Se enuncian aquí dos cosas: en primer lugar, se sabe de la duración por una especie de pasividad de nuestro yo: dejarse vivir; en segundo lugar, esta pasividad es también un ejercicio… para saber de la duración pura. Con la duración no se trata de una exigencia conceptual parecida al uso de la idea de espacio, por el contario, la condición previa es experimentar la vida del yo. Se mantiene cierto paralelismo entre dos actitudes, una, la del espíritu que, por un acto, hace intervenir la idea de espacio en todo aquello que conoce, con todas las características ya nombradas de esa idea; otra, enunciada en el último pasaje, la de la experiencia del dejarse vivir, sin la intervención de ese acto del espíritu que interpone las más de las veces el espacio y que se convirtió en una obsesión para la conciencia reflexiva. Ahora se exige la experiencia del momento o estado actual, pero no estático sino dentro de una sucesión, de la siguiente forma:
Basta que al acordarse de esos estados [los estados anteriores] no los yuxtaponga al estado actual como un punto a otro punto, sino que los organice con él, como pasa cuando nos acordamos, fundidas juntas por así decir, de las notas de una melodía. (E, p. 114)

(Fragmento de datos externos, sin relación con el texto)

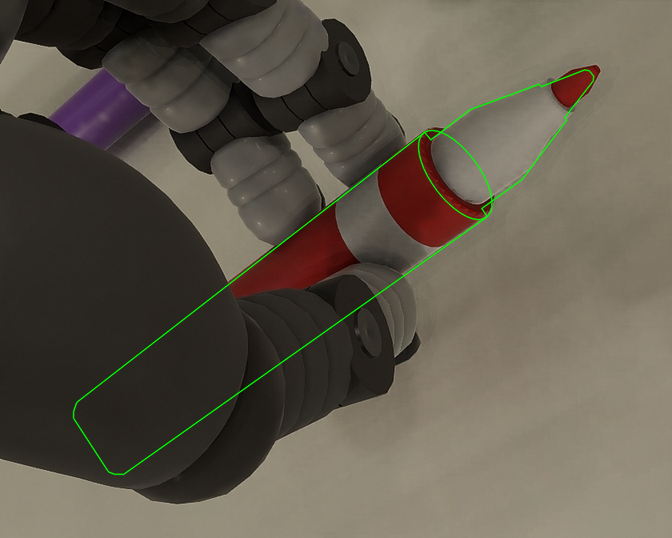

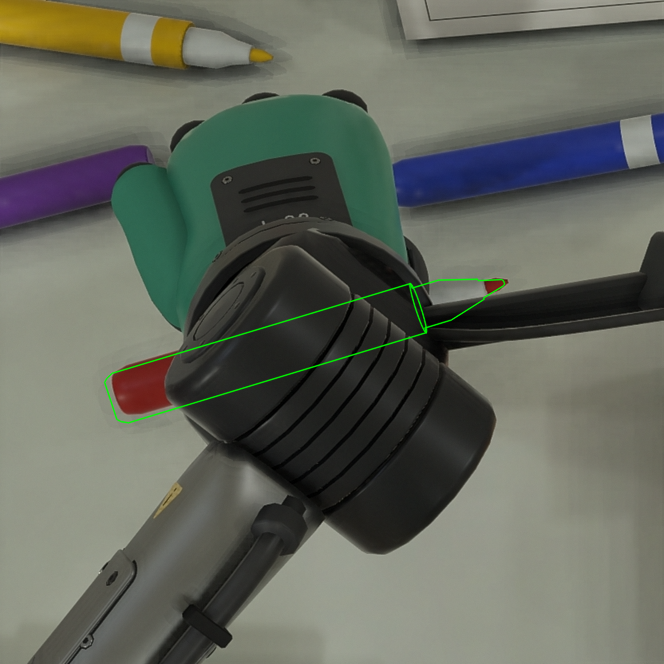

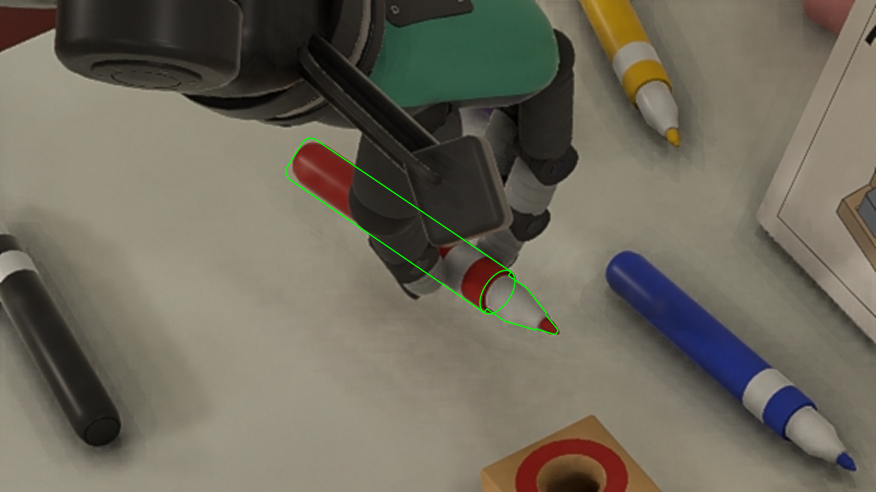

¡El dejarse vivir es como la solidaridad de las notas de una melodía! Esta imagen lleva implícita su explicación a través de otra comparación, la de la solidaridad de los órganos del ser viviente (cf. E, p. 114). La vida del yo, la interpenetración de los estados internos se da a la manera de la vida en la solidaridad de los órganos de un ser vivo. Desde luego, la duración aquí no es un medio, en el sentido de la idea de espacio, en el cual se podrían situar los distintos estados: la duración es todo eso, solidaridad, penetración mutua y, sobre todo, “una organización íntima de elementos, de los cuales cada uno, representativo del todo, no se distingue y no se aísla de él más que para un pensamiento capaz de abstraer” (E, p. 115, énfasis agregado). Ella es esa organización íntima. Designa la interioridad misma, manifiesta en una solidaridad tal, que si se aislara uno solo de sus elementos del resto, el todo cambiaría irremediablemente; lo mismo pasaría en una melodía de la cual abstrayésemos una sola de sus notas. Cada elemento le aporta al todo un carácter cualitativo irreductible. Interioridad cualitativa y, aunque suene a perogrullada, heterogeneidad no son lo mismo que homogeneidad, ni interioridad lo mismo que exterioridad, ni compenetración lo mismo que simultaneidad, ni duración lo mismo que espacio.